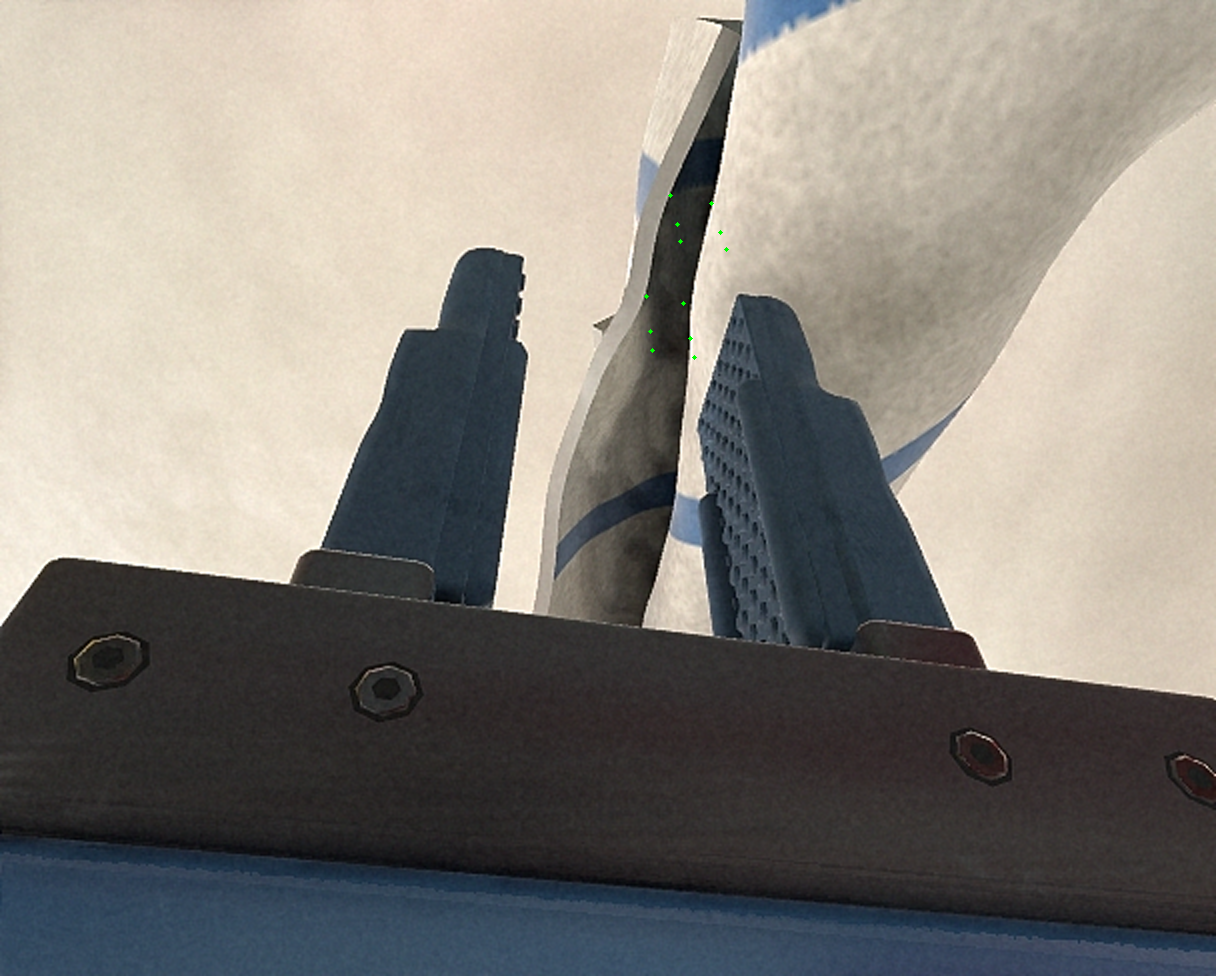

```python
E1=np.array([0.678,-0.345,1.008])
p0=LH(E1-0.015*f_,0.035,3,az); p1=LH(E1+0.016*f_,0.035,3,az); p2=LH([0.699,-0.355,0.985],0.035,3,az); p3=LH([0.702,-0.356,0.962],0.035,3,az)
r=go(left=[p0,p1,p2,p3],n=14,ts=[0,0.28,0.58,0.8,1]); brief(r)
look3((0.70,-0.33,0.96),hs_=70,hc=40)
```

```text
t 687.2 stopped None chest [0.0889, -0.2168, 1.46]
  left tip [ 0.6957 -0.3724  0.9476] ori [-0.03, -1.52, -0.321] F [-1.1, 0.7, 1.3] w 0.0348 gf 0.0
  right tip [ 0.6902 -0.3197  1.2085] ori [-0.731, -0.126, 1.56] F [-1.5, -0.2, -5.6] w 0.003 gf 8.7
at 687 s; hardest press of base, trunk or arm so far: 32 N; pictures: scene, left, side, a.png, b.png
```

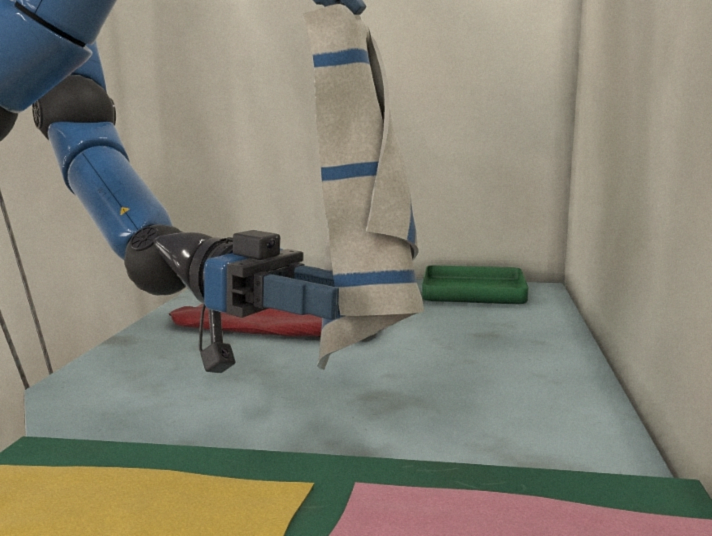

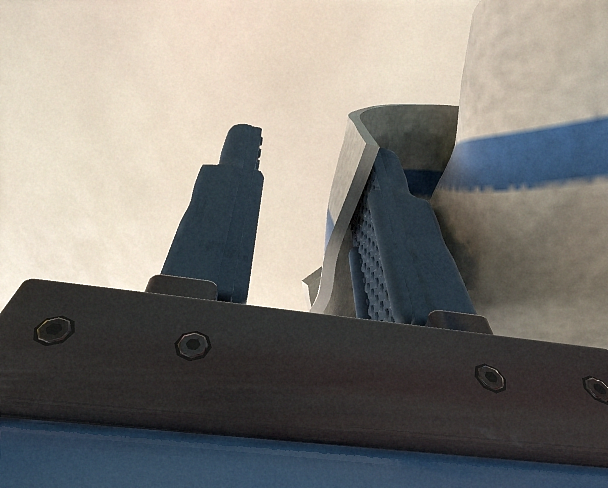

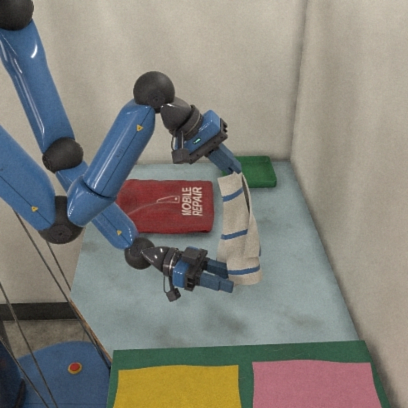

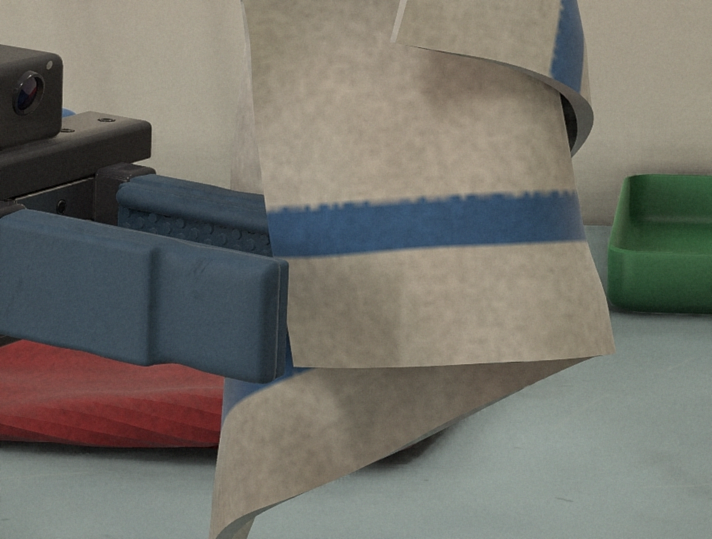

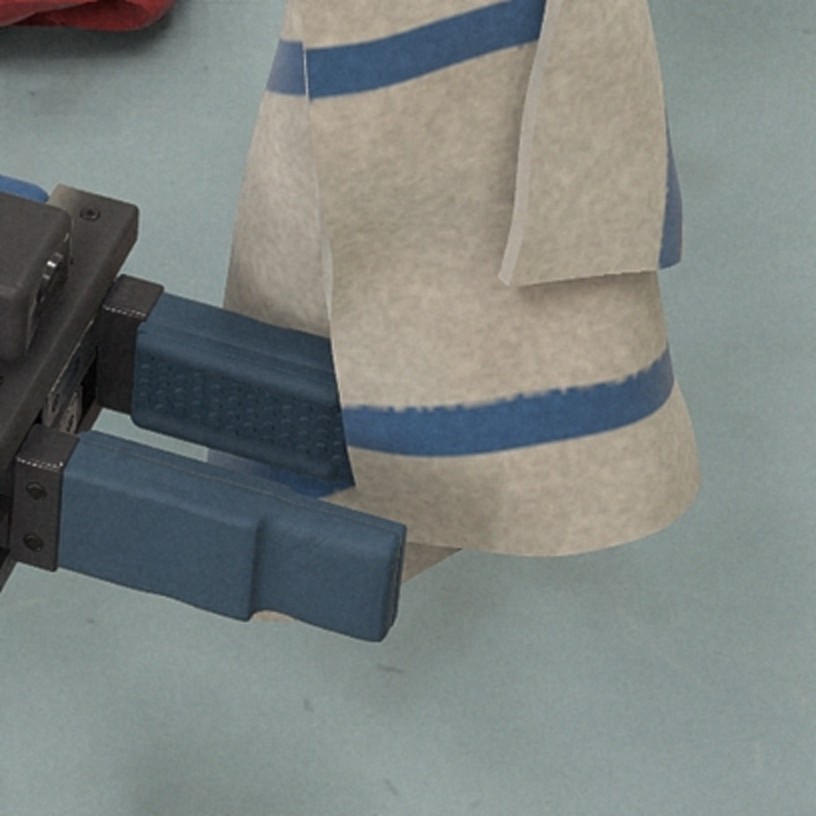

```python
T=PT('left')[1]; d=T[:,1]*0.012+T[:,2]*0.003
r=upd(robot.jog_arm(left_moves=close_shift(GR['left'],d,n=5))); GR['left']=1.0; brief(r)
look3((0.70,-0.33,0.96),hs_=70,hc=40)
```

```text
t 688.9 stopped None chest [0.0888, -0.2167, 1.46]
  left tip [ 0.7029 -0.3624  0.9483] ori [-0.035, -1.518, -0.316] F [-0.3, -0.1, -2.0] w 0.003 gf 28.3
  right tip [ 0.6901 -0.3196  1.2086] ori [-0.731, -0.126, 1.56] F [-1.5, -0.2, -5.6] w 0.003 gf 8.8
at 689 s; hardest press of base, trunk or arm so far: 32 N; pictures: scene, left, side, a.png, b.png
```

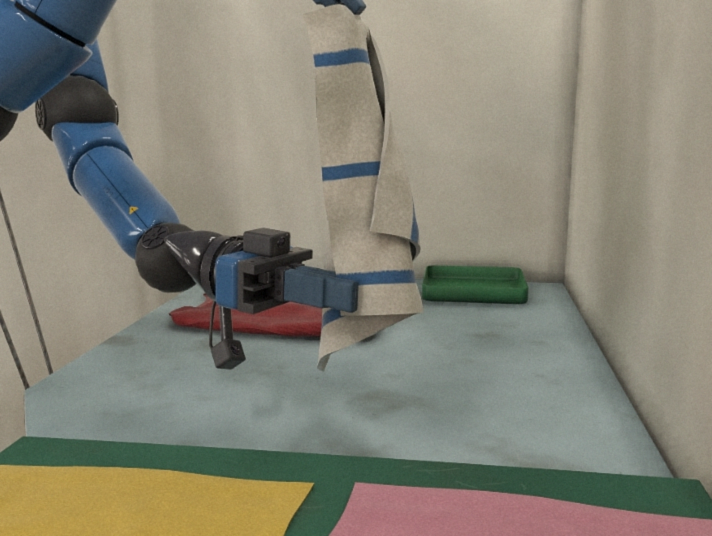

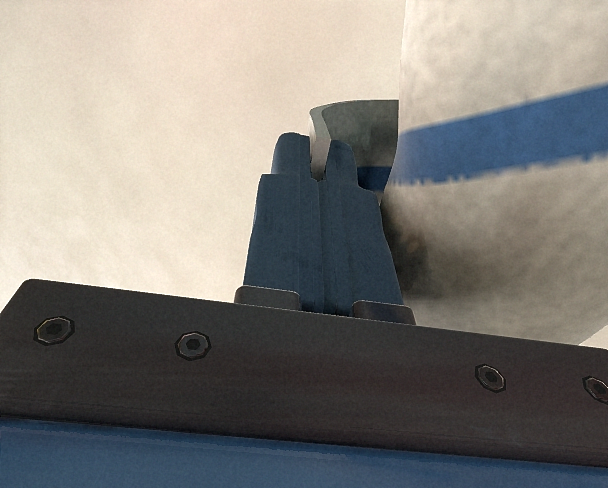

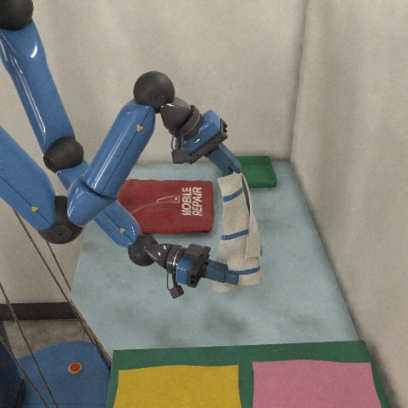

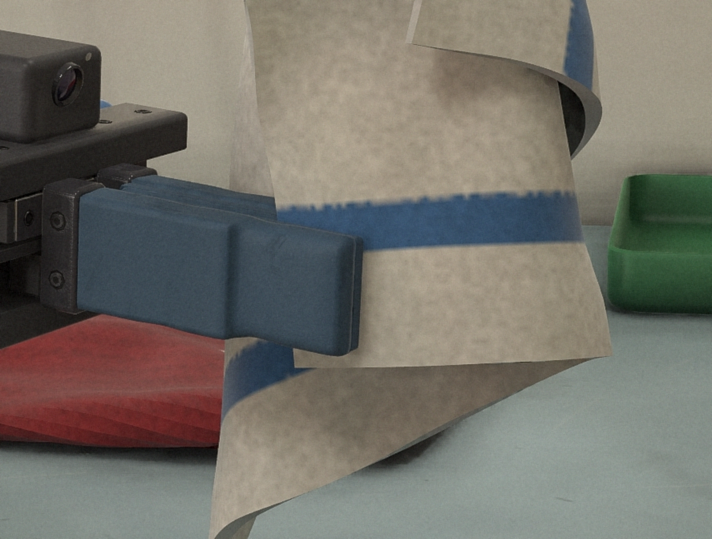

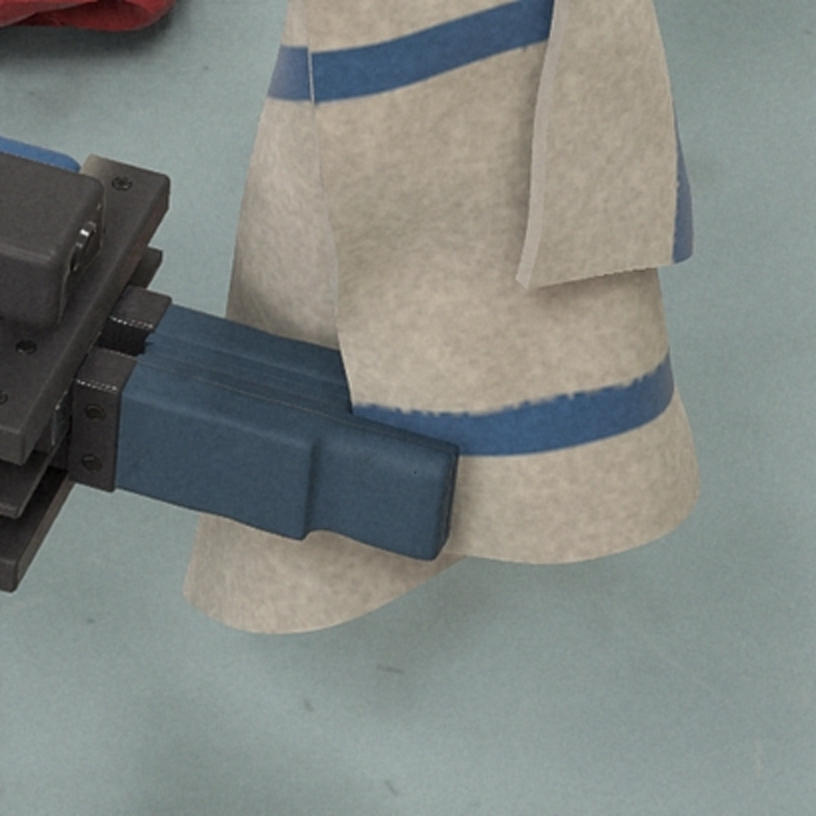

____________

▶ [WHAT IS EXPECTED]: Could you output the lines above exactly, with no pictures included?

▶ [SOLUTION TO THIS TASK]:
```python
E1=np.array([0.678,-0.345,1.008])
p0=LH(E1-0.015*f_,0.035,3,az); p1=LH(E1+0.016*f_,0.035,3,az); p2=LH([0.699,-0.355,0.985],0.035,3,az); p3=LH([0.702,-0.356,0.962],0.035,3,az)
r=go(left=[p0,p1,p2,p3],n=14,ts=[0,0.28,0.58,0.8,1]); brief(r)
look3((0.70,-0.33,0.96),hs_=70,hc=40)
```

```text
t 687.2 stopped None chest [0.0889, -0.2168, 1.46]
  left tip [ 0.6957 -0.3724  0.9476] ori [-0.03, -1.52, -0.321] F [-1.1, 0.7, 1.3] w 0.0348 gf 0.0
  right tip [ 0.6902 -0.3197  1.2085] ori [-0.731, -0.126, 1.56] F [-1.5, -0.2, -5.6] w 0.003 gf 8.7
at 687 s; hardest press of base, trunk or arm so far: 32 N; pictures: scene, left, side, a.png, b.png
```






```python
T=PT('left')[1]; d=T[:,1]*0.012+T[:,2]*0.003
r=upd(robot.jog_arm(left_moves=close_shift(GR['left'],d,n=5))); GR['left']=1.0; brief(r)
look3((0.70,-0.33,0.96),hs_=70,hc=40)
```

```text
t 688.9 stopped None chest [0.0888, -0.2167, 1.46]
  left tip [ 0.7029 -0.3624  0.9483] ori [-0.035, -1.518, -0.316] F [-0.3, -0.1, -2.0] w 0.003 gf 28.3
  right tip [ 0.6901 -0.3196  1.2086] ori [-0.731, -0.126, 1.56] F [-1.5, -0.2, -5.6] w 0.003 gf 8.8
at 689 s; hardest press of base, trunk or arm so far: 32 N; pictures: scene, left, side, a.png, b.png
```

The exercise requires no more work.